Probably one of the most popular services at Amazon is for storage. Their storage services are Amazon Simple Storage Service (S3), Amazon Glacier (for longer-term storage) and AWS Storage Gateway which allows you to connect your on-site storage systems to Amazon’s storage systems. As an example of how this works, you could connect Amazon Glacier to your server via the Storage Gateway instead of to a tape backup system. Amazon Elastic Block Storage (EBS) and Amazon Elastic File System (Amazon EFS) provide storage services and are both custom-tailored for EC2 instances.

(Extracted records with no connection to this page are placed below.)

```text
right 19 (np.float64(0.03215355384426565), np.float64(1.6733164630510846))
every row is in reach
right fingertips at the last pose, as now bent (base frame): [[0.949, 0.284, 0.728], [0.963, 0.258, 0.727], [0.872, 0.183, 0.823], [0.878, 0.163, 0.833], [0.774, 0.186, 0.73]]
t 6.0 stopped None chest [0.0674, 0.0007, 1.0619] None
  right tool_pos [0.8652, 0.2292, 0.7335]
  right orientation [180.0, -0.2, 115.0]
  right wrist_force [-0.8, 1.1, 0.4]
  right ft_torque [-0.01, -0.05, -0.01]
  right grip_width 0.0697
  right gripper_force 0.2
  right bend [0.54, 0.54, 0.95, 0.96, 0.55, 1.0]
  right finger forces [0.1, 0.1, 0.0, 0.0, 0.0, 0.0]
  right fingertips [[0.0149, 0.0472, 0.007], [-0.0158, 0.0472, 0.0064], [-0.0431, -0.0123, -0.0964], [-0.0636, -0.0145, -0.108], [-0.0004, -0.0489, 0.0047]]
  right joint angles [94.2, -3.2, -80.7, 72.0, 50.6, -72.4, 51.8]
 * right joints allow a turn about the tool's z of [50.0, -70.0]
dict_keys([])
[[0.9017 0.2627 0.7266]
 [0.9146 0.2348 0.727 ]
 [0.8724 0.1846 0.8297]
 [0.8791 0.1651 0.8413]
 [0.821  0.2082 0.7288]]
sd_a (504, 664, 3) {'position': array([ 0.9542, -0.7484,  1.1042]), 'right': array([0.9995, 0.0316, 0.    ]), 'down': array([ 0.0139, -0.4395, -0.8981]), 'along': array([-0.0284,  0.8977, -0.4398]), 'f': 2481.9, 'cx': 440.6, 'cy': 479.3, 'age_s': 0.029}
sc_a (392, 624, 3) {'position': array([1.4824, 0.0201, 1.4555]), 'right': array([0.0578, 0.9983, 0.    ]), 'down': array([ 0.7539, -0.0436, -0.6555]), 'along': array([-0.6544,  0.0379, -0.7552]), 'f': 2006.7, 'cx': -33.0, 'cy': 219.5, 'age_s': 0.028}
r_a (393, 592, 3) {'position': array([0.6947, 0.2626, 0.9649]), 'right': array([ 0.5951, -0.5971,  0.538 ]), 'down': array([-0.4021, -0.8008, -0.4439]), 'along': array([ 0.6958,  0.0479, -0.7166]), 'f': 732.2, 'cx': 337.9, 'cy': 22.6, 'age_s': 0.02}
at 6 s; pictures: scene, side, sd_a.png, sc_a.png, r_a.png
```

Big Data is something that Amazon does exceptionally well. Amazon has eight primary Analytics offerings that can help you work with large data sets for analysis and processing. These services are Athena, Elastic Map Reduce (EMR), elastic search Service, Kinesis, QuickSight, Redshift, Glue, and Data Pipeline. Athena is a high-speed interactive parallel SQL query tool that can be used to get at vast amounts of S3 data in seconds. Amazon EMR is a managed Hadoop framework that is dynamically scalable. Elastic search is a service that youdo not know you need until you realize that there must be a better way to search large files for text, monitor applications or analyzing logs. Kinesis is an exciting tool that allows you to collect, analyze and process large amounts of streaming data. With this tool, you can now analyze logs, clickstreams and telemetry data in near real-time. QuickSight is an easy to use and low-cost business analytics tool for most companies. Redshift is your standard data warehouse but on steroids. It can handle Petabytes of data without an issue. Glue is a full-service ETL offering that allows you to prepare and load data for analytics. Lastly, Data Pipeline lets you move data as if it was in a pipeline all around Amazon and to/from your premise location.
Amazon has many impressive services that are becoming even easier to use, more robust and connected with each other. If you have not started using AWS, or experimenting with it, there hasn’t been a better time to do it-than right now.